Bardzo nie chcemy odczuwać stresu, traktujemy go jako naszego najgorszego wroga. Jednak czy jest on naprawdę taki dla nas zły?
Odpowiada na to dwuczynnikowa teoria emocji, którą można również bez problemu odnieść do stresu. Dwuczynnikowa teoria mówi o tym, że to co odczuwamy, zależne jest od dwóch czynników: fizjologicznego pobudzenia naszego organizmu oraz kontekstu, w jakim się znajdujemy lub wytłumaczenia, jakie sobie do tego dołączymy. Jeśli czujemy, że bije nam szybciej serce, pocimy się nadmiernie i trzęsą nam się dłonie czekając na naszą rozmowę rekrutacyjną, to prawdopodobnie odczujemy to jako stres. Natomiast jeśli podobne objawy fizjologiczne odczuwamy podczas pasjonującej wycieczki, albo spotkania z ukochaną/ukochanym, to zinterpretujemy to jako zaciekawienie, podniecenie.
A jak sobie radzić z nieprzyjemnym uczuciem stresu?
Niestety kontekstu w jakim się znajdujemy, nie da się zmienić, ale możemy zacząć myśleć o stresie w inny sposób. Natomiast nasze nastawienie do stresu może bardzo dużo zmienić. Dowodem na to są wyniki badań opublikowane w 2012 roku przez grupę badaczy z uniwersytetu Wisconsin. Badanie trwało ponad 8 lat i objęło swoim zasięgiem ponad 30 tysięcy osób. Badacze pytali tych ludzi: „Ile stresu doświadczyłeś w ubiegłym roku?” oraz „Czy stres wg ciebie jest szkodliwy?”, a po pewnym czasie sprawdzano, kto z ludzi badanych niestety zmarł.

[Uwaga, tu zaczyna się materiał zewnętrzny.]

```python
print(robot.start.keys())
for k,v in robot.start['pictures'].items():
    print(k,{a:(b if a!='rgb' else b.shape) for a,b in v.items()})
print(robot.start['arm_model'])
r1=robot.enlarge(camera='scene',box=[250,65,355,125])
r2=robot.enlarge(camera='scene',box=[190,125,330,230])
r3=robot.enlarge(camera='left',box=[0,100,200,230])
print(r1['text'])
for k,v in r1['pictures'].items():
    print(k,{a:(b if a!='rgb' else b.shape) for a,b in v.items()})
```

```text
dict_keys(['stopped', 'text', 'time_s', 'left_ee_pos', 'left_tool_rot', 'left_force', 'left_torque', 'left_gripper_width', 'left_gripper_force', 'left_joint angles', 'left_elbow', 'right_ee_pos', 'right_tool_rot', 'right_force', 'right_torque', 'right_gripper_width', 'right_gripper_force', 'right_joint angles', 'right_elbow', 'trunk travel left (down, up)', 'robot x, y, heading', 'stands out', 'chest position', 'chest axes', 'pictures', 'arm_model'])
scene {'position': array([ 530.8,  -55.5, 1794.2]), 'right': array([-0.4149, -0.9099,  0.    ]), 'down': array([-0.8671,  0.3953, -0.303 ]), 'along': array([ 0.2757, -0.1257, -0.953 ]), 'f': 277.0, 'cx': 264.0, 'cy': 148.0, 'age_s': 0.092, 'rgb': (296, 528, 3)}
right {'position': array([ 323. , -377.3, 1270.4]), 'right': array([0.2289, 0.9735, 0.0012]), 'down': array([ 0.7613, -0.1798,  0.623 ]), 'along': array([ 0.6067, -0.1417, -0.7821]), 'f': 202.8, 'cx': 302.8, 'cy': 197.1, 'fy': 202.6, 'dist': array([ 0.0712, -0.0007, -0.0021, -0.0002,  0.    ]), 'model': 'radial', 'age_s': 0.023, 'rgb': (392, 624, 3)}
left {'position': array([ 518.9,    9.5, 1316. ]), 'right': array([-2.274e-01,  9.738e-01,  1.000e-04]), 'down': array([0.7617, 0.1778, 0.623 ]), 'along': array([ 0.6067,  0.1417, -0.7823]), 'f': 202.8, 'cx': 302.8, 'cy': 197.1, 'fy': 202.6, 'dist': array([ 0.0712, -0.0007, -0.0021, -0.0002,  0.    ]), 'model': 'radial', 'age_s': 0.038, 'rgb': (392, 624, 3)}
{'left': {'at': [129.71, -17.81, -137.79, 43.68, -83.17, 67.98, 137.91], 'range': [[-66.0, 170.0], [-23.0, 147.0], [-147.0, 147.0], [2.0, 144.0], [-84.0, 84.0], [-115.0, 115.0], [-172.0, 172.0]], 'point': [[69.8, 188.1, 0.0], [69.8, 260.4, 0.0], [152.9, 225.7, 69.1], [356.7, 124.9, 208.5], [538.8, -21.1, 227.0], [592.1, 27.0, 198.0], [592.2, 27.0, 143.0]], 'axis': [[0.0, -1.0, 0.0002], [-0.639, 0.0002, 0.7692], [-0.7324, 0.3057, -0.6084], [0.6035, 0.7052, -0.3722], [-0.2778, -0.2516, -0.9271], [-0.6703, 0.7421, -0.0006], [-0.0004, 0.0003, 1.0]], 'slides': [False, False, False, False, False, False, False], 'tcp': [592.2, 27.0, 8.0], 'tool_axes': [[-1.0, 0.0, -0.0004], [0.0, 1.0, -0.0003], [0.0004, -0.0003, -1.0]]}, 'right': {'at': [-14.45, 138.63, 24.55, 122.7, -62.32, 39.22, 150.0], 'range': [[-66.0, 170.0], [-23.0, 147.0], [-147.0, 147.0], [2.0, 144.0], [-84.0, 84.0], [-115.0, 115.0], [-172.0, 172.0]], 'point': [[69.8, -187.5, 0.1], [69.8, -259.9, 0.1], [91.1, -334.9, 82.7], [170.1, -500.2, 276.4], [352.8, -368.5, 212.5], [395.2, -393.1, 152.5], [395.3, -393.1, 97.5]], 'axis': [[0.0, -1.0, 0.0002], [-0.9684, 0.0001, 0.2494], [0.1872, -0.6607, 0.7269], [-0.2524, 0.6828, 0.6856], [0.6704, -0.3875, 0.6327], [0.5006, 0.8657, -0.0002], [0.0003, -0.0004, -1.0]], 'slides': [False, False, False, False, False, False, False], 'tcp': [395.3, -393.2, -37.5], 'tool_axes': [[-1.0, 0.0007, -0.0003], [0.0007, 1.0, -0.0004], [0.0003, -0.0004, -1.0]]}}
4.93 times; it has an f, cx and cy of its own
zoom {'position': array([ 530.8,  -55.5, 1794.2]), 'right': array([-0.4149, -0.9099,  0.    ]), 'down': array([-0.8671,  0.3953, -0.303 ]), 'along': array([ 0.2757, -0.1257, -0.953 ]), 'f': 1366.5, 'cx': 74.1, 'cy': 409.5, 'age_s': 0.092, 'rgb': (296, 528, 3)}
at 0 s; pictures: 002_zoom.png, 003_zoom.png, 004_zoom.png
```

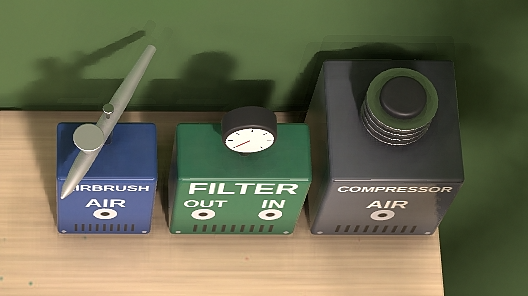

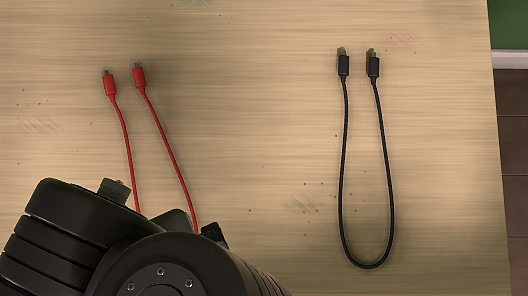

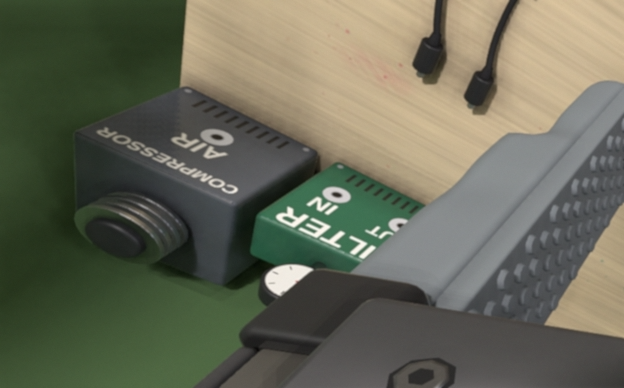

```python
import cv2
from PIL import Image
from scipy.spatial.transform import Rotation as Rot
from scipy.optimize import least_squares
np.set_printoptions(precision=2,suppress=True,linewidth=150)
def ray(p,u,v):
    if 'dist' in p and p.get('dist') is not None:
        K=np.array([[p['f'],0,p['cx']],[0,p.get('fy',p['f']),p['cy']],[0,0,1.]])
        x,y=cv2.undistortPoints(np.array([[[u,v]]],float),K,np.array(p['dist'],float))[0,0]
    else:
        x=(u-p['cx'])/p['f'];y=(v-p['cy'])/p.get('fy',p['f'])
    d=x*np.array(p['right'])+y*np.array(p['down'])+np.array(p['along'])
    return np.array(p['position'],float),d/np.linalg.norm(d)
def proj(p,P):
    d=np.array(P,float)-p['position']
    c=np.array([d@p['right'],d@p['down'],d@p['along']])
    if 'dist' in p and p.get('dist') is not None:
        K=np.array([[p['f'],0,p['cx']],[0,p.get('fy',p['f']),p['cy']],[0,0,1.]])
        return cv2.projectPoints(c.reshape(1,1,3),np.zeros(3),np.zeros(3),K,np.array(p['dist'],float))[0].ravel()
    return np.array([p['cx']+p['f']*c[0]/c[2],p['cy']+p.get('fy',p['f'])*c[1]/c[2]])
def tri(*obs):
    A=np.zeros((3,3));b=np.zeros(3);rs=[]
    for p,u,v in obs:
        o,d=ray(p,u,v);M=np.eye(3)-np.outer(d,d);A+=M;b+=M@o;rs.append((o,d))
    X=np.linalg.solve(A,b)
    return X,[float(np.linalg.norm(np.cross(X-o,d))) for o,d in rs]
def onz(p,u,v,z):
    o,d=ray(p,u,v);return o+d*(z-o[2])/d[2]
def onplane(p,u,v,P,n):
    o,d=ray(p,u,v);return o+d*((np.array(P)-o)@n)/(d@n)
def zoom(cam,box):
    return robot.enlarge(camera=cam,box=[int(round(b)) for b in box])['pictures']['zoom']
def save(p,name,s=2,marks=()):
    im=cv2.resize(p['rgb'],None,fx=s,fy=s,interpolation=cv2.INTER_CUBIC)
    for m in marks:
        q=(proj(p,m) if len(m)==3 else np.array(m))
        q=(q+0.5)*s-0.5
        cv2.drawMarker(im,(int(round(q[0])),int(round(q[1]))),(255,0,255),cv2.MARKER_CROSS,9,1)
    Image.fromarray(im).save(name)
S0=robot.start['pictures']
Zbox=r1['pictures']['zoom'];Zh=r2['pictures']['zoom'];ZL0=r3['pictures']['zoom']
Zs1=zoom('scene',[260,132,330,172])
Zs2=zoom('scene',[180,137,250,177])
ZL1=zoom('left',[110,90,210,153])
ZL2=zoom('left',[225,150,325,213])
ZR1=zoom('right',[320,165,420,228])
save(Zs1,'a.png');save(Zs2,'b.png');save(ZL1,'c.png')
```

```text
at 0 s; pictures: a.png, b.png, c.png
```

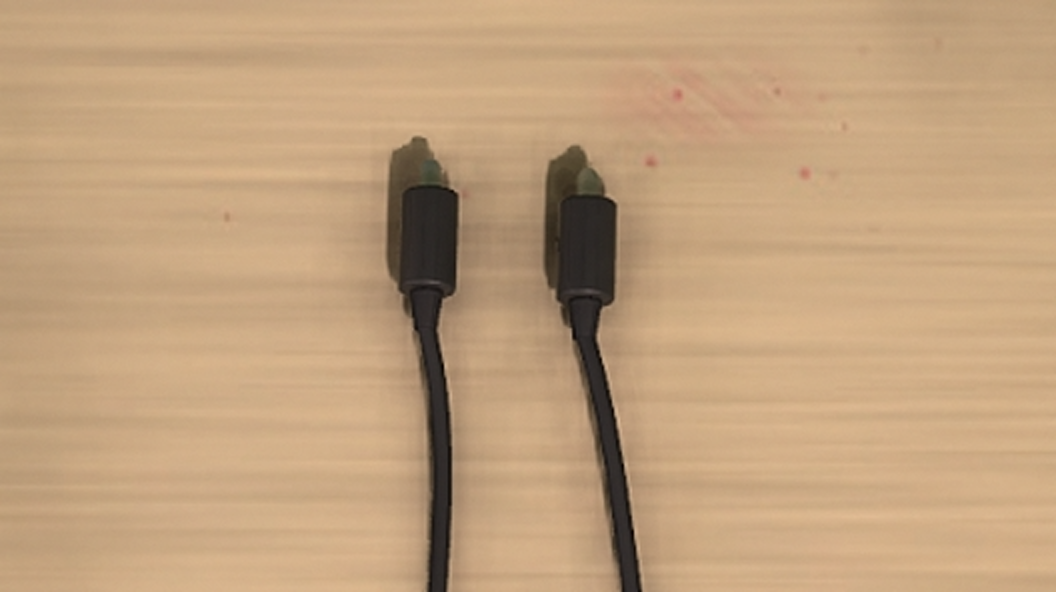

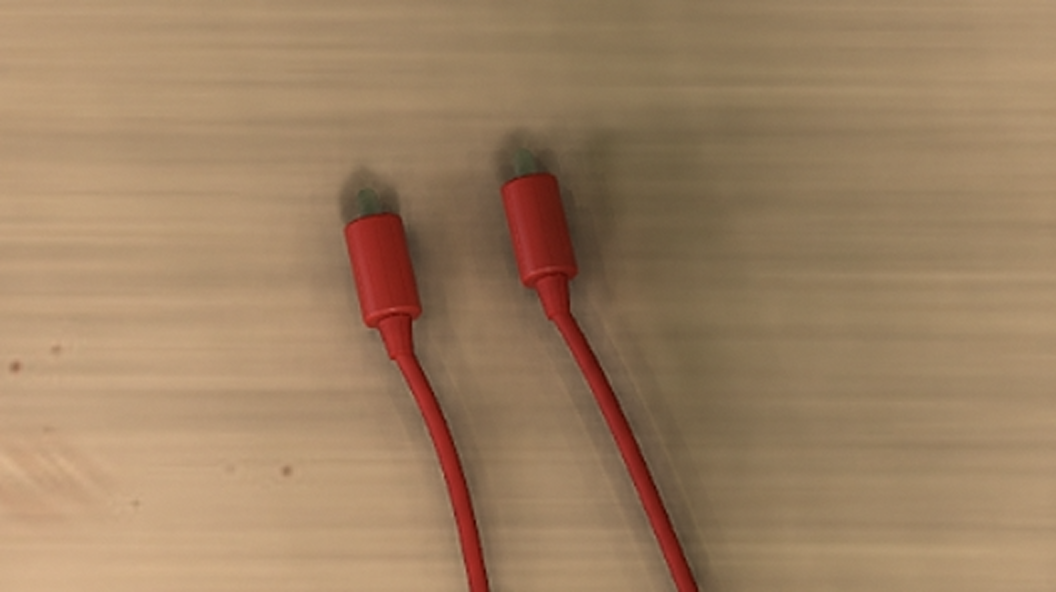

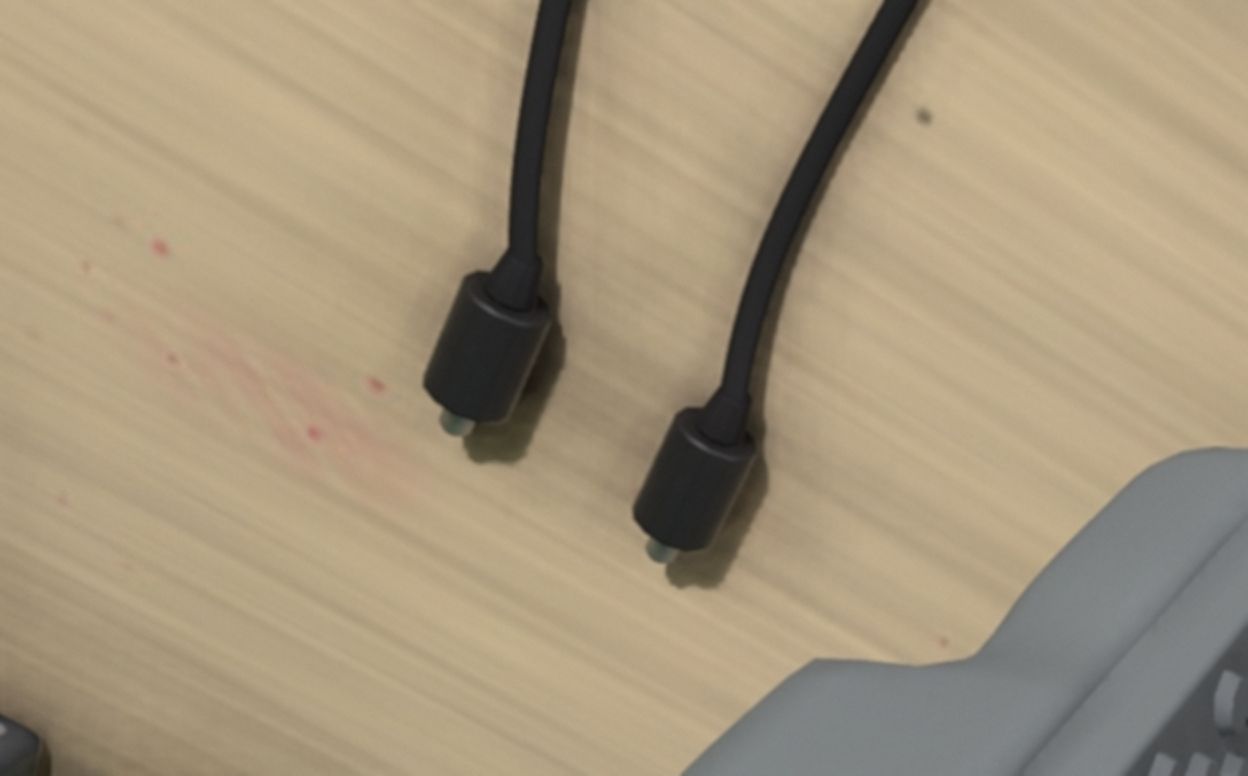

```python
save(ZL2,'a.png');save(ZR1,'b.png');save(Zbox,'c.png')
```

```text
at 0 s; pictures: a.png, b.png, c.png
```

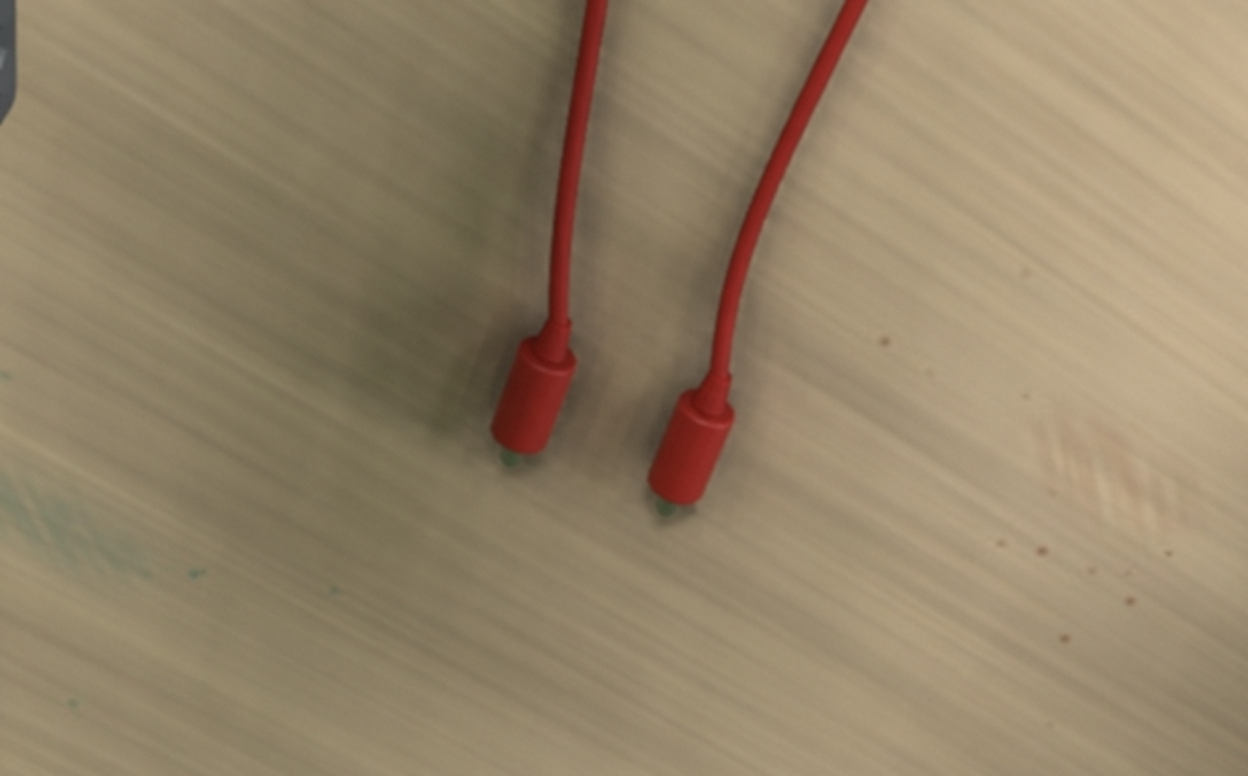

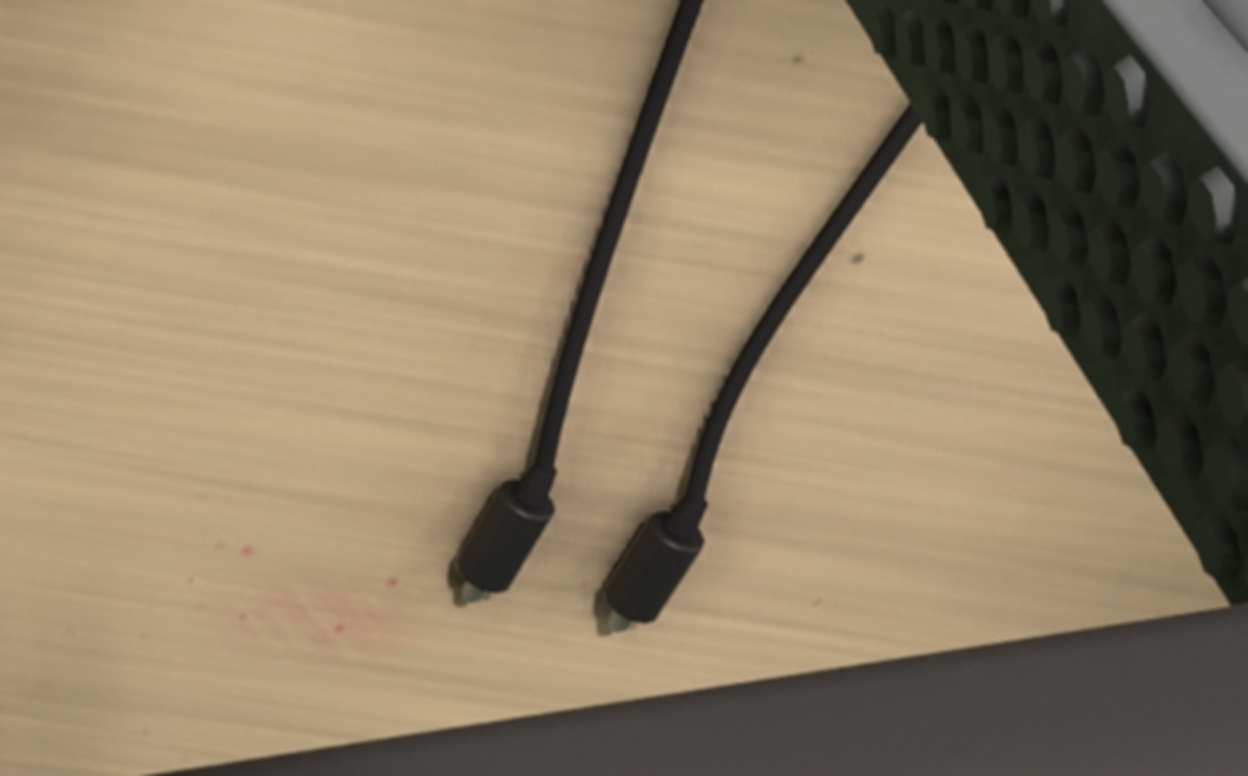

Wyniki badań jasno pokazują, że prawdopodobieństwo śmierci osób, które doświadczyły dużo stresu, wzrosło o ponad 40 proc.! Jednak, co najważniejsze, te stwierdzenie było prawdziwe tylko dla osób, które wierzyły w to, że stres jest szkodliwy. Natomiast badani, którzy doświadczyli dużo stresu w przeciągu ostatniego roku, ale wierzyli, że stres nie wpływa źle na nasz organizm, mieli niższe prawdopodobieństwo śmierci nawet od osób, które doświadczyły mało stresu! Zatem wniosek jest paradoksalny, bo nie szkodzi nam sam stres, ale wiara w to, że stres jest szkodliwy!
Stres da się lubić
Takie mylne przekonania o szkodliwości stresu powstają w konsekwencji tego, że nie wiemy, co się z nami dzieje. Odczuwamy stres jako nieprzyjemne doświadczenie i chcemy się go pozbyć. Natomiast stres sam w sobie jest pomocną reakcją naszego ciała na zaistniałe wydarzenia. Cała reakcja naszego ciała ma nas zmobilizować do działania. Częstotliwość naszego oddechu się zwiększa, aby tlen mógł dotrzeć do każdej komórki w naszym ciele, serce bije szybciej, aby krew mogła dotrzeć do całego organizmu, źrenice się rozszerzają, abyśmy mogli więcej dostrzec. Zrozumienie tych podstawowych mechanizmów może prowadzić do złagodzenia, a nawet całkowitego wyeliminowania negatywnych skutków stresu na nasz organizm.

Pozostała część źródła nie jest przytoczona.